Vehicle Through the Ice?

Wave Runner

Well-Known Member
R.O.C. (Radio Operator's Certificate)
I always thought driving your vehicle on the ice was just asking for trouble so never have. Found this interesting, always wondered how they extract a vehicle that fell through the ice. 😬

 
Great video, thanks for posting. A little scary watching someone operate a chainsaw with the wrong hand on the throttle, risking his left foot.
 
@GPS are chainsaws made hand specific?
serious question.
are there left and right handed chainsaws?
or are they like most guns where the lefties are left out?
 
WOW, Not sure if you guys have ever wore one of these cold water emersion suits they have on, its one thing to put it on and float, a whole other thing to actually work in one.
I had to demonstrate the donning of one to pass my Small Domestic Vessel Safety Course. You can hardly move... these guys are impressive
 
@Derkd9... Unfortunately, there is no such thing as a left-handed chain saw. Chainsaws are designed for righties and left-handed persons should hold the chain saw in the same manner as a right-handed person would hold it for safety reasons.
 
Great post wave runner very interesting
 
Looks like it went down in 3 fow. I saw another once where a gold f250 was recovered from like 80fow and specialized divers had to go down and hook up the winch cables. Similar rig though.

I think it happens because the ice is "thick enough" but then they go to places where it isn't. Also a truck can't step over a pressure crack.
 
For example, see
The tuck hit a crack that opened up and refroze, so the ice may have been 3 feet thick except where it's new ice may have just frozen overnight. No way you can see and process that while behind the wheel driving.

That's why I would never take anything larger than a ATV/Sled/Golf Cart out on the ice.
 
@hvyhaul : OK let us hear the story !!!!! This should be good.

LOL, oh it's nothing new really @Red Fisher , it was referenced a while back in a car parking Lake Simcoe thread.

Dragging 135,800 lb. funny looking tankers of gasoline, clear and coloured diesel fuel over a winter road which included crossing water.

No big deal. 🤪;):)

I'll look for a new pic of the units if I can find my truck album. No digital stuff back in those days.
 
@Red Fisher this is what most of the other drivers and I ran in the ice road. There were a few cabovers but not many. They didn't carry as much product.

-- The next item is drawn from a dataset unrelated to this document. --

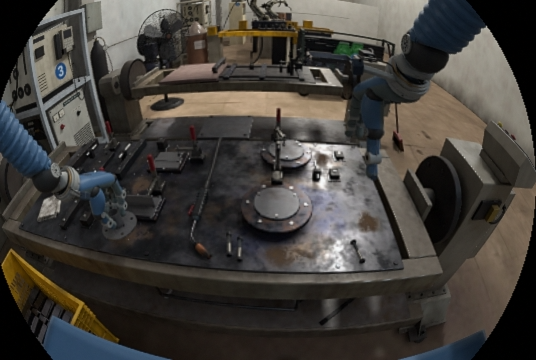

All the comforts of home. LOL

lcl224.jpgautocarinside2.jpglcl221.jpg
Doug Grieve​
Chris Hall​
Chris Hall​

I think I remember Chris as a junior driver, never heard of Doug, but I'll give credit although I might actually have them in my own album if I could find it. I certainly have very similar pics.

Sorry @Wave Runner , I'm done now.
 
I watched this guy go through on Kempenfelt bay, lake Simcoe in '06. The ice had split open down the middle and had just refrozen over that spot. 4-5" good inches on either side, 1-2" over the refrozen area. Guy didn't even bother to scout it. Just drove straight over it and went for a swim.

IMG-20210125-092607.jpg


.
 
@hvyhaul : How much fuel did they carry . How much time for round trip ? Did you enjoy that work ? Have you ever dropped through ? If you can't remember that far back believe me I under stand... THX
 
@Red Fisher Fuel/diesel loads were 49,500 liters and gasoline was 52,000 liters.

There were two parts:

Refinery to New Liskeard

New Liskeard to mine.

I was New Liskeard to the mine, that took 21 hours on a good round and we did 1 a day until we absolutely had to take time (a day) off.

Loved it, but incredibly hard mentally and physically. Learned so much about just what a truck can do on ice/snow.

No never came close to diving, the mine actually closed the road for a while to avoid an incident.

Was funny getting used to a grader pushing snow around and a water truck fixing potholes.

No sand or salt ever used.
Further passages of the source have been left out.